Through friendships with students I slowly started learning Italian, starting with certain regional swearwords, which as B & B point out can be a shortcut means of acquiring a familiarity with the vernacular. When I met my now-wife (who is Italian) I went through a period of being simultaneously impressed and intimidated by her and her colleagues’ ability to mix languages, code switching effortlessly and endlessly between English, French and Spanish. Getting my brain to think in Italian and my speech organs to not produce Spanish proved a constant struggle. Her job took us to Mexico and I experienced the same struggle in reverse. I also had to master a whole new area of place names, slang, and cultural information and had to work hard to try to Mexicanise my pronunciation. After a year there we spent a couple of months in a university in Thailand where I made a pointed attempt to fail to learn some of the language. I’d put my knowledge of Thai at about the same level as the few dozen words of Greek and Finnish I picked up on various holidays**. (My French and German have been comfortably stuck near the bottom of League 1 for at least 15 seasons.)

Regularly visiting Chiara’s family near Napoli meant my Italian features a few expressions in dialect, and then same goes for Rome, where we spent a year and a half. (Now it was Spanish that got in the way of Italian again.) Through working in a university I acquired (not without difficulty) a knowledge of the formal register of university bureaucracy, and (with a lot of assistance from others) developed my writing in a way I never really had with Portuguese or Spanish. I also had to acquire a command of the discourses around pregnancy, childbirth and parenting.
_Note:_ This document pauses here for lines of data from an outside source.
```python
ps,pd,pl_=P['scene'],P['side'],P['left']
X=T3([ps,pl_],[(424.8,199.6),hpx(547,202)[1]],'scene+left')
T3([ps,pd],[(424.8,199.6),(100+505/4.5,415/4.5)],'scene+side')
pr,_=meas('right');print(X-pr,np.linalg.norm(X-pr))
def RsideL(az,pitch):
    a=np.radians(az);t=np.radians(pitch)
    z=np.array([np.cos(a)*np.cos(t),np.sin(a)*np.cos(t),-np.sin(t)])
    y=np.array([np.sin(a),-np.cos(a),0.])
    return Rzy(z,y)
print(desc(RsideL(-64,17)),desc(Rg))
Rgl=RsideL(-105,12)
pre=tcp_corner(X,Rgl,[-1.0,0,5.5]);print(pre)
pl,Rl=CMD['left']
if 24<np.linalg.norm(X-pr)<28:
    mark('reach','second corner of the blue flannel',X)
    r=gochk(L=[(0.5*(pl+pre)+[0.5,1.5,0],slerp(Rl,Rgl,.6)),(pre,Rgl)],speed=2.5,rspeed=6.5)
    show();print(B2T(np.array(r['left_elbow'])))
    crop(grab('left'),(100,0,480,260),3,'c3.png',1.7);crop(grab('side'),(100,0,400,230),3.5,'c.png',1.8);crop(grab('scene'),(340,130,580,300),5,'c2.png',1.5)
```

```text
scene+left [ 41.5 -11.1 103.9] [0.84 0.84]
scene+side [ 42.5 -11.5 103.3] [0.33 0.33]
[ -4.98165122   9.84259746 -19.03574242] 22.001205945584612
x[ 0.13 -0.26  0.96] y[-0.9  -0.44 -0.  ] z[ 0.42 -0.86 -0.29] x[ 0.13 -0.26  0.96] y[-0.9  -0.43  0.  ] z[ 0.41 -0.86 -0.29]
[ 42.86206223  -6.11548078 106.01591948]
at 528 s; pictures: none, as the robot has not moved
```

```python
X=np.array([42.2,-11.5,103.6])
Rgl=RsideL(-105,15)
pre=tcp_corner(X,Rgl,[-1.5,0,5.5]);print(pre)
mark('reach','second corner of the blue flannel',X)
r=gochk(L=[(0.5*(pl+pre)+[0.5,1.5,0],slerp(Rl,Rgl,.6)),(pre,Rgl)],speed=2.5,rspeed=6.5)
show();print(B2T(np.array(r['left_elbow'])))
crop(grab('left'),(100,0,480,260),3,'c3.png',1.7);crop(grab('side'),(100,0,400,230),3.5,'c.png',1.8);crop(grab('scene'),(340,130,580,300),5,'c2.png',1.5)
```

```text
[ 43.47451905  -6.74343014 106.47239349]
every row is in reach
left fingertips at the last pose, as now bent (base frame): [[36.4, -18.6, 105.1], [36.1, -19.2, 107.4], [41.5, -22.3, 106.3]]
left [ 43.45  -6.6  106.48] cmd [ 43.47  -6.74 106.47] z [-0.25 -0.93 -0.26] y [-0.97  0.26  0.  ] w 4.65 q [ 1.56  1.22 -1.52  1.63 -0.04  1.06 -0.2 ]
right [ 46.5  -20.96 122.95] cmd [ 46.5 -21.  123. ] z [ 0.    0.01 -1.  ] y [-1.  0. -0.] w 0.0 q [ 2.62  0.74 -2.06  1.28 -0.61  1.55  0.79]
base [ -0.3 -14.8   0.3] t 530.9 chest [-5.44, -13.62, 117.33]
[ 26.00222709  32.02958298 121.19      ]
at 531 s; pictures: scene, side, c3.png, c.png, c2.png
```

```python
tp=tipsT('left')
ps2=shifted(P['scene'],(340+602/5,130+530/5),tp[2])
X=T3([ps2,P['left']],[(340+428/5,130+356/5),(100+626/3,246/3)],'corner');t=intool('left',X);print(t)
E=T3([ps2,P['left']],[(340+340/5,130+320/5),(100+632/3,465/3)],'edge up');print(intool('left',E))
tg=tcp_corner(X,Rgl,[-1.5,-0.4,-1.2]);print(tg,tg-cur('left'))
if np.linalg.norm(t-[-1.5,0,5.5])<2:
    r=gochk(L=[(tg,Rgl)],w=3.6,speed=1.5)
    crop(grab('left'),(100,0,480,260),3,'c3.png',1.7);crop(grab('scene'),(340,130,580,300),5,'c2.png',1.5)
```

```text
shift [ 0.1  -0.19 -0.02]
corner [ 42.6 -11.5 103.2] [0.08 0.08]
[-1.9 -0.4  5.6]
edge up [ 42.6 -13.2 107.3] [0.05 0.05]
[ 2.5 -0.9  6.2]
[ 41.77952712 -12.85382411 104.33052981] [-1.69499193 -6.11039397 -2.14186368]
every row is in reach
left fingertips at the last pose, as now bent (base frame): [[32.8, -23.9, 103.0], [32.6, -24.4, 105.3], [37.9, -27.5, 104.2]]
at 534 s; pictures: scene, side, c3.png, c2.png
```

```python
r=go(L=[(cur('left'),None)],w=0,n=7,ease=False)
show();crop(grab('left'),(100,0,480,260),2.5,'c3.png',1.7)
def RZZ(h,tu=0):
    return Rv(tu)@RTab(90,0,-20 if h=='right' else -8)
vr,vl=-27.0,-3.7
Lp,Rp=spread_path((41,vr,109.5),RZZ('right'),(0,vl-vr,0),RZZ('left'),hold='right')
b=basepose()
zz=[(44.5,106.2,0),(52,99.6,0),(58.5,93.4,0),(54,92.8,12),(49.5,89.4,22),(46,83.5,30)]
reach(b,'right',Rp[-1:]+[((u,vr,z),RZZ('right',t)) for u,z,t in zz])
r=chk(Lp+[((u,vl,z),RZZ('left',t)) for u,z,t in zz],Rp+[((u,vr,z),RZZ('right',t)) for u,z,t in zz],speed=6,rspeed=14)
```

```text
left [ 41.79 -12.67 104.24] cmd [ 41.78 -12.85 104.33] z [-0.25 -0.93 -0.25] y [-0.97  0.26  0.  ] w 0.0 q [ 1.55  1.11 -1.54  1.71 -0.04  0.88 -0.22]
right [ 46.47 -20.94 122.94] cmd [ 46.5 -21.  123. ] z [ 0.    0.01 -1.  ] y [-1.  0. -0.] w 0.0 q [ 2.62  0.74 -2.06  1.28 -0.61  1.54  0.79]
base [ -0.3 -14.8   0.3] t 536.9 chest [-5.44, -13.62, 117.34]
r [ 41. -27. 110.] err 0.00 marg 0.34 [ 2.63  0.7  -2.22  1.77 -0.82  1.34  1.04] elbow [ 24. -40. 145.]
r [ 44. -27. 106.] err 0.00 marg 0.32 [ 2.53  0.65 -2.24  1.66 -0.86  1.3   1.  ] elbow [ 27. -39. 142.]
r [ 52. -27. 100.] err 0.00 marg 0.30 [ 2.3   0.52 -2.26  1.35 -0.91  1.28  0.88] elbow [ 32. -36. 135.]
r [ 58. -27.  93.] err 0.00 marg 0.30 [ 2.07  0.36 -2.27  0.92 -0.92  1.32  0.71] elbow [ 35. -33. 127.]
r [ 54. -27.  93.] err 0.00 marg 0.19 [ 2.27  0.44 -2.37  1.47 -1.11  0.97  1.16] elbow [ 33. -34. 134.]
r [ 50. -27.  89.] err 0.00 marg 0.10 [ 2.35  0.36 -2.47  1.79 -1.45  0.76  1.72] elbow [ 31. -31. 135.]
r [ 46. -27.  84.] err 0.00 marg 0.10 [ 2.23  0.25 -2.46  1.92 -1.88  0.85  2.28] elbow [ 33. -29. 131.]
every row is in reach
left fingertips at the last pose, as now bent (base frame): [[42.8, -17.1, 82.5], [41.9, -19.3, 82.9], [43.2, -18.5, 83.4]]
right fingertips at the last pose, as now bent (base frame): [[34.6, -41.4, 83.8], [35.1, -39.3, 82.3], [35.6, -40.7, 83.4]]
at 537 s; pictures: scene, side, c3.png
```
Now here living in London I’ve started to think of my accent as a bit of a ‘Remainer’ accent, specially when I step outside the M25. I’ve also started using the word ‘index’ as a verb, and phrases like ‘orders of discourse’, ‘dividing practices’ and ‘kurtosis’. I’m no longer as dependent on knowing foreign languages to bolster my self-esteem, and I’m also no longer sure if and where a line can be drawn between knowledge of the world and knowledge of language, between knowing a few Greek expressions and knowing where Athens is in relation to Thessaloniki, remembering who the Prime Minister of France is and being able to identify a Colombian accent, or having the command of the necessary discourses to fake it in the world of Applied Linguistics. I can now appreciate that language competence is, as Blommaert and Backus point out, dynamic rather than fixed, and that it’s not a case of acquiring and owning a number of discrete languages but rather of using different forms of language with varying degrees of competence while inhabiting specific roles in diverse situations. Here endeth my linguistic repertoire***.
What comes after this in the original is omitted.